A recent paper by academics from the University of California, Berkeley found the data ChatGPT was trained on includes text from copyrighted books, including Harry Potter, George Orwell’s Nineteen Eighty-four, The Hitchhiker’s Guide to the Galaxy, the Lord of the Rings trilogy, the Hunger Games books and A Game of Thrones.

While their report, Speak, Memory: An Archaeology of Books Known to ChatGPT/GPT4, doesn’t focus on the copyright ramifications, plenty of others have questioned whether the use of copyright-protected content to train generative AI models is legal – and whether compensation could be claimed for the works.

“ChatGPT does not offer source references or explanations as to how its output is generated,” Friedmann notes. He’s urging companies to keep a keen eye on any changes to copyright law that apply to ChatGPT output, and require users to scrutinise any output they generate to ensure it doesn’t infringe on copyright or IP rights.

Staying on top of laws governing AI bias – another well publicised issue – is also important. Friedmann says that may involve working with subject matter experts to ensure output is reliable and with audit and technology functions to set data quality controls.

Even with that, however, he warns that complete elimination of bias ‘is likely impossible’.

Bias isn’t unique to AI of course, with Baker McKenzie noting virtually all decision making, whether AI-based or otherwise, creates bias.
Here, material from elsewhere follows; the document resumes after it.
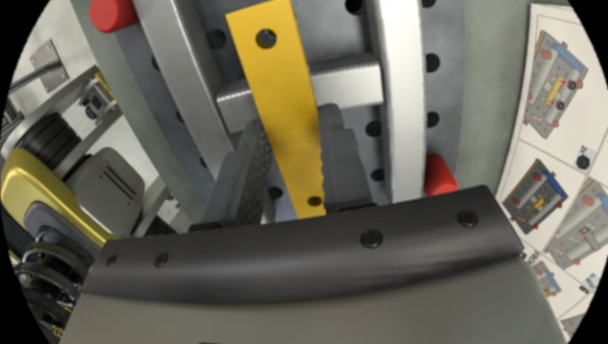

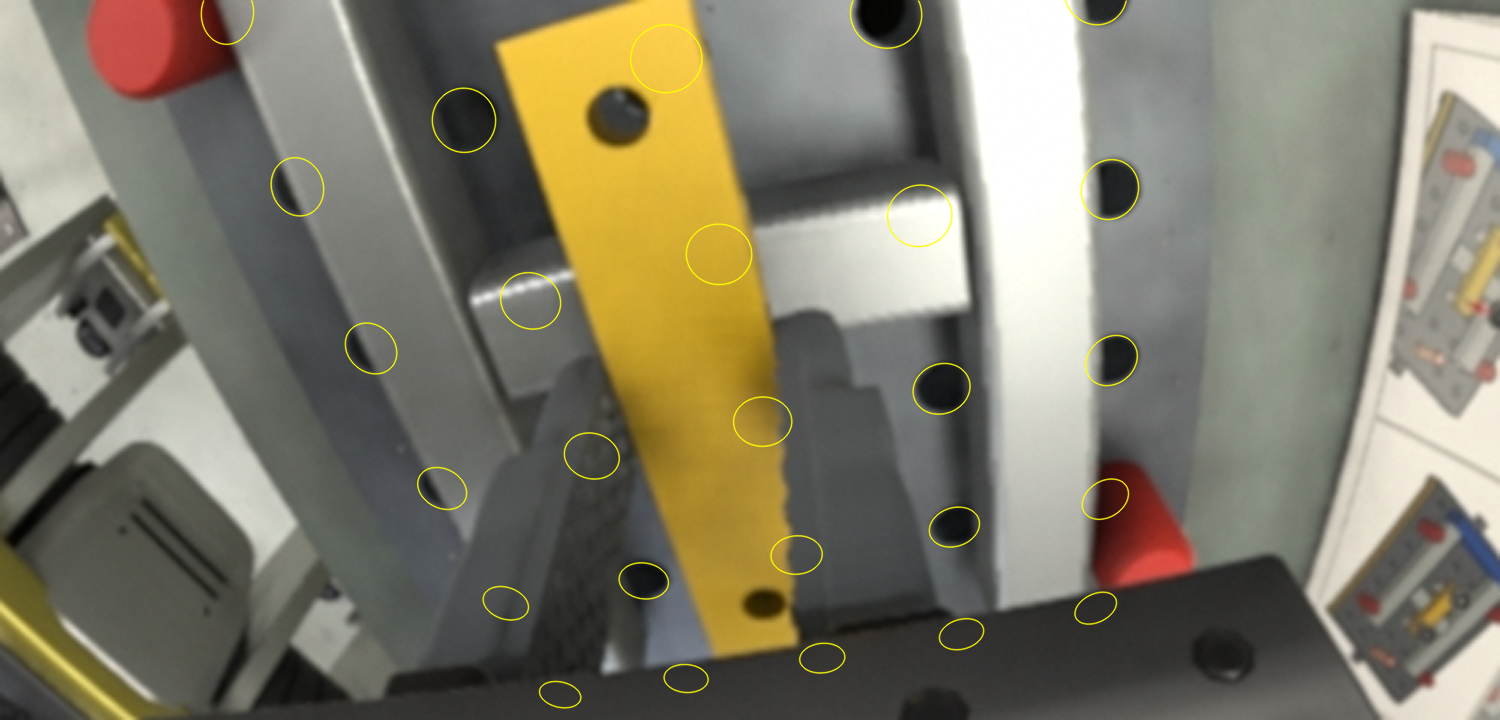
But it says the risk for companies lacking AI governance structures and oversight from key stakeholders, or ones who rely wholesale on third party tools, is the use of such tools in a way that creates organisational legal liability such as discrimination claims in the hiring process.

“Companies that use these tools must develop a framework that identifies an approach to assessing bias and a mechanism for testing and avoiding unlawful bias, as well as ensuring relevant data privacy requirements are met.”

Cyber fraud risks, and consumer protection risk round out Gartners six key risks for companies to consider before embarking on their generative AI journey.

The potential for ChatGPT to be used by bad actors have already prompted plenty of handwringing.

February survey of IT decision makers by Blackberry found 51 percent predicting a successful cyberattack, credited to ChatGPT, within a year, while 71 percent said they believed nation states were already likely using the technology for malicious purposes.

“Bad actors are already misusing ChatGPT to generate false information at scale – eg fake reviews,” Gartner says, noting that LLM models are also susceptible to prompt injection – a process of hijacking the output, enabling hackers to trick the model into performing tasks such as writing malware codes or developing phishing sites.

Audits of due diligence sources to verify quality of information, will be required Friedmann says.

On the consumer side, companies will need to make ‘appropriate’ disclosures to customers about the use of ChatGPT, such as in a customer support chatbot, and ensure they’re complying with relevant regulations and laws. Failure to do so could erode customer trust and cost business – and see businesses potentially charged with unfair practices under some laws, Gartner says.

Baker McKenzie, meanwhile, is urging organisations to take a more holistic approach, moving current approaches beyond siloed efforts and bringing together previously discrete functions under the umbrella of a strong governance framework.

“While many organisations rely on data scientists to spearhead AI initiatives, all relevant stakeholders, including legal, the c-suite, boards, privacy, compliance and HR, need to be involved throughout the entire decision making process,” the law firm says.

“Hand in hand with this, organisations should prepare and follow an internal governance framework that accounts for enterprise risks across use cases and allows the company to efficiently make the correct compliance adjustments once issues are identified.”